May we change the subject this morning?
While we wait for the Children's Hospital mail pipeline to gurgle its last, I'd like to find out whether I can still make a living in the columning business.
Instead of talking about fund-raising, let's talk about people -- dimwitted and inconsiderate people.
Edward I. Rosenfeld of the Capital Area Chapter of the Paralyzed Veterans of America writes: "I have now seen the ultimate in unmitigated gall. When I attempted to turn into a parking space reserved for the handicapped -- the only one of six that was about to be vacated by an unauthorized user -- a hog of a driver scooted into it ahead of me.
"This nut crossed a line of oncoming traffic to grab my parking space. Then he got out of his car and -- can you believe it? -- I saw he was dressed in a jogging outfit.
"In keeping with his attire, he began jogging to a store 80 feet away.
"I blew my horn and shouted to superjock that he had parked in a space reserved for the handicapped. His response was a cussword and a finger thrust upward, which is about what one can expect from one of his low moral standards.Tell me, what are paraplegics supposed to do to educate the public about reserved spaces for the handicapped?"

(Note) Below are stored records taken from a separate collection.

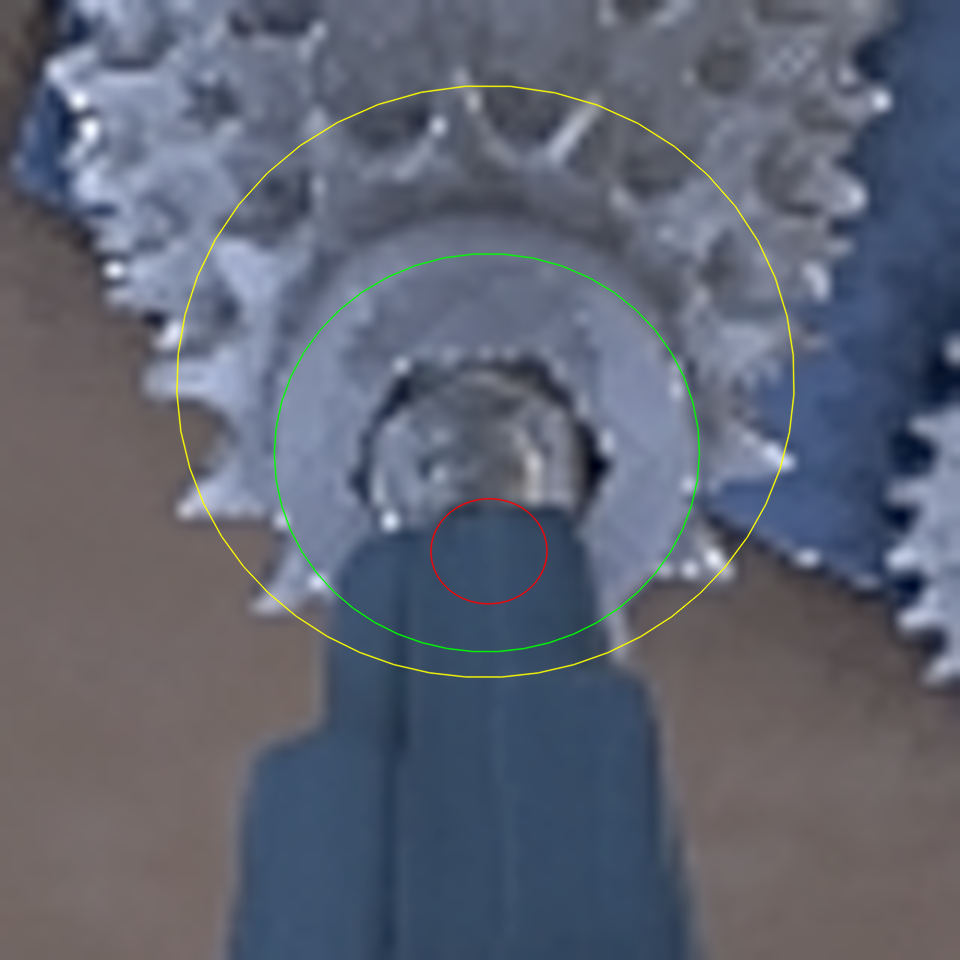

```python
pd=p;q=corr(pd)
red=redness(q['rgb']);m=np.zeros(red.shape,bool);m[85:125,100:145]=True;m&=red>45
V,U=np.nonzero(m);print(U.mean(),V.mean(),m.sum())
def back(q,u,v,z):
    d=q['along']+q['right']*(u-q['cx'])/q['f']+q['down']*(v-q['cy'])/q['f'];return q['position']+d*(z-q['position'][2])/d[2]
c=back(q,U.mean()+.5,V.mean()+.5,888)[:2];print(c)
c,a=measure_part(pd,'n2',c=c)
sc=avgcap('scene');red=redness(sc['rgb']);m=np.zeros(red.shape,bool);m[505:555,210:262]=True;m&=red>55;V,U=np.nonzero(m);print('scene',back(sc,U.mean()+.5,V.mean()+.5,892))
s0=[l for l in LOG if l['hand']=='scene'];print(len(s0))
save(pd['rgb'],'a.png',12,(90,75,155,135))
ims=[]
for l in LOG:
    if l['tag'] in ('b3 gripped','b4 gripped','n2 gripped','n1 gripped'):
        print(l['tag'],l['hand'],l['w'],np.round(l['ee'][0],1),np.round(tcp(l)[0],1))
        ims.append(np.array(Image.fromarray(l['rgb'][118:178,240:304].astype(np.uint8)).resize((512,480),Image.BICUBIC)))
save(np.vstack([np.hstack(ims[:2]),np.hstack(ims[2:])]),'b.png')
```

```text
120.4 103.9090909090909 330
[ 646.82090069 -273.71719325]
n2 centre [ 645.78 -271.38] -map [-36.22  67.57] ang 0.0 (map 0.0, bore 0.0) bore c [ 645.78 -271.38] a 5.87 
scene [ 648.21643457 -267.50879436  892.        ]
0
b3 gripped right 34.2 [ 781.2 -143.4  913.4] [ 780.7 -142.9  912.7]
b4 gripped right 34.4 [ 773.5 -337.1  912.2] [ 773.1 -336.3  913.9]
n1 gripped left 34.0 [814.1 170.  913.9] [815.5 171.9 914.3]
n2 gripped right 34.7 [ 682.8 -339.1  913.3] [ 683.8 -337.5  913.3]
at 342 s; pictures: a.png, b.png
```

Cool it, Edward. Keep in mind that it takes all kinds of people to make a world.
Please do not be angry with me for taking such a philosophical attitude toward your problem. A philosopher, as you know, is a man who can remain calm as he discusses a problem that affects other people, not him.

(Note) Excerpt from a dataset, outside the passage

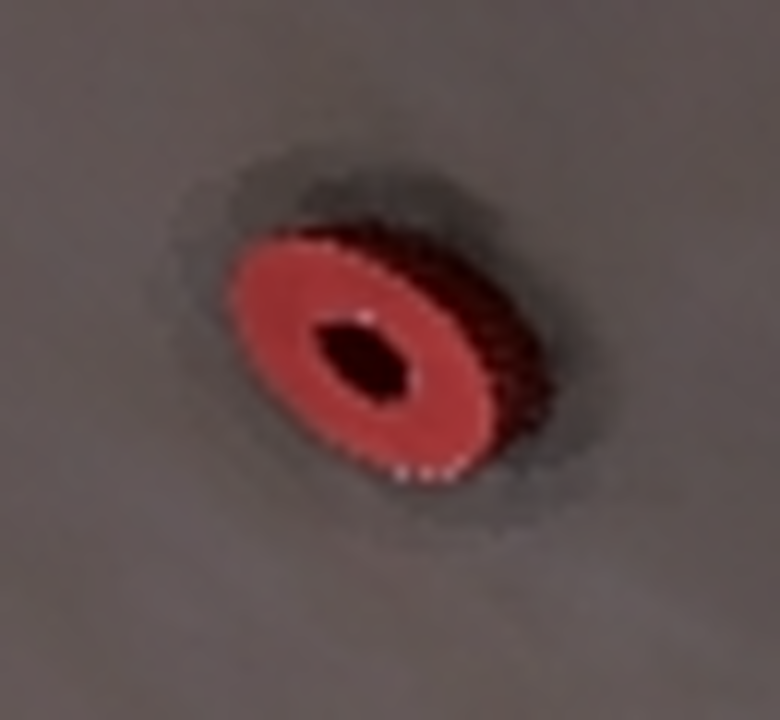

I would be willing to make a substantial wager -- for example, the price of a straberry soda, which in these times is quite substantial -- that your jogger was merely ignorant or inattentive, not really mean.

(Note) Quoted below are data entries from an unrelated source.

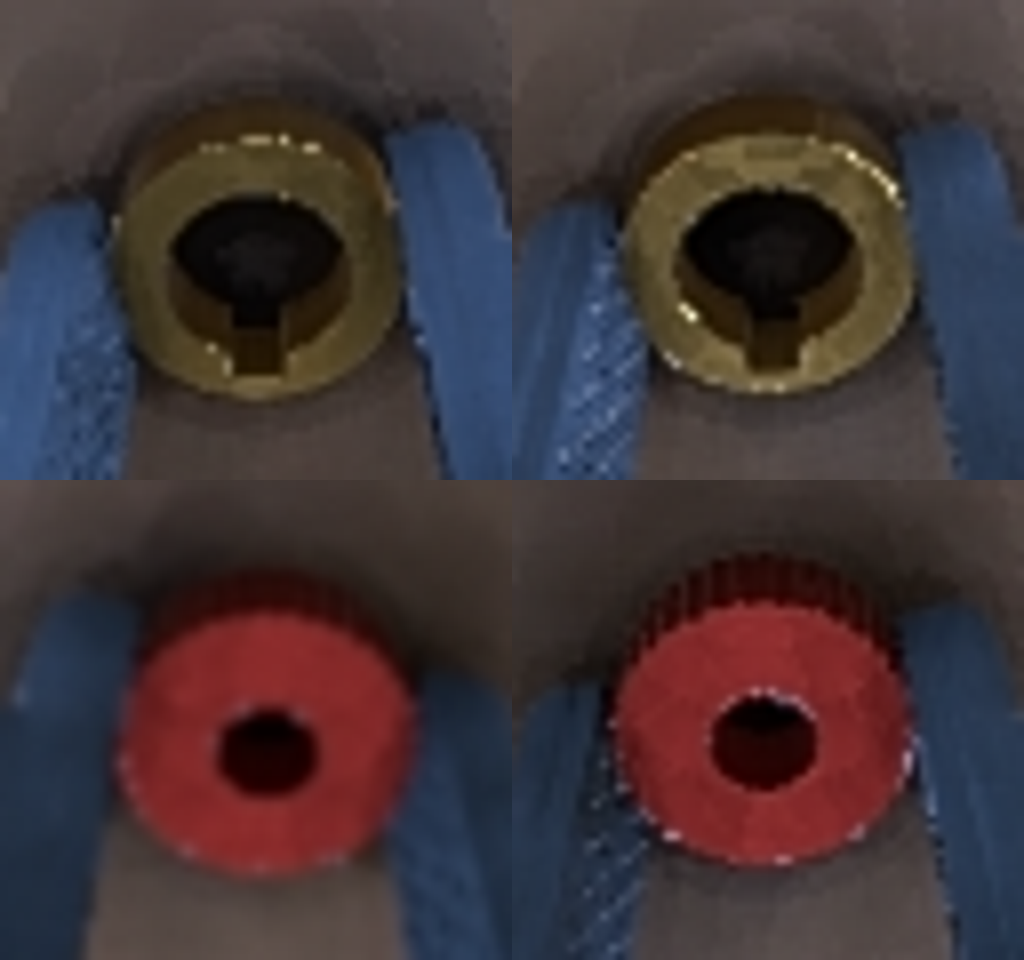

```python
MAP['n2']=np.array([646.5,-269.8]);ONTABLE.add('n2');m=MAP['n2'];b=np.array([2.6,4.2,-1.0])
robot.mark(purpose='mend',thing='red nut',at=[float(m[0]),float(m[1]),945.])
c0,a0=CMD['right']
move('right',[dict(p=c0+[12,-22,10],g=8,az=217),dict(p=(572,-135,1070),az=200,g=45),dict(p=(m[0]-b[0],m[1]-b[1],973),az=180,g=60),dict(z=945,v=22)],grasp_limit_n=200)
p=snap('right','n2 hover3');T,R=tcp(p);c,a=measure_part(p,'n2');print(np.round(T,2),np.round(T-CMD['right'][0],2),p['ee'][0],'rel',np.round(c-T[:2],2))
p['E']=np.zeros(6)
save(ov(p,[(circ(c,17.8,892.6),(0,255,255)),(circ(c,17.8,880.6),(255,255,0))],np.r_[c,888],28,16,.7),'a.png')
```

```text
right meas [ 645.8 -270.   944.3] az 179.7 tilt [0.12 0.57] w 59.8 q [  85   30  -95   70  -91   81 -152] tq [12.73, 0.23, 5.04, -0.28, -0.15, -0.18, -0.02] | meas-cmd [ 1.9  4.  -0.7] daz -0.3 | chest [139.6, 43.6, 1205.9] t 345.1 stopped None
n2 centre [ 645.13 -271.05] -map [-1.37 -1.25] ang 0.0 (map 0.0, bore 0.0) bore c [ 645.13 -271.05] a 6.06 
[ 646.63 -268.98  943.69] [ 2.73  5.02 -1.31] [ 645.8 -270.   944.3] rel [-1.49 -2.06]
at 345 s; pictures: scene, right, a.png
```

People drive with their aggressions unsheathed and their minds turned off. The man who parks in a space reserved for handicapped people is seldom aware of what he has done. He sees a space being vacated close to his destination and he grabs it. He takes it away from a driver who had been waiting for it because when people get behind the wheel of an automobile they lose their veneer of civilization and sprout horns.
Your villain was probably so happy about besting another driver and saving a few seconds that the space was reserved for the handicapped.
If he had been made aware (with a blast of dynamite, perhaps?) that the driver he was cheating was a paralyzed veteran, I am sure he would have withdrawn in haste and embarrassment. I can't imagine anybody being guilty of such selfishness wittingly.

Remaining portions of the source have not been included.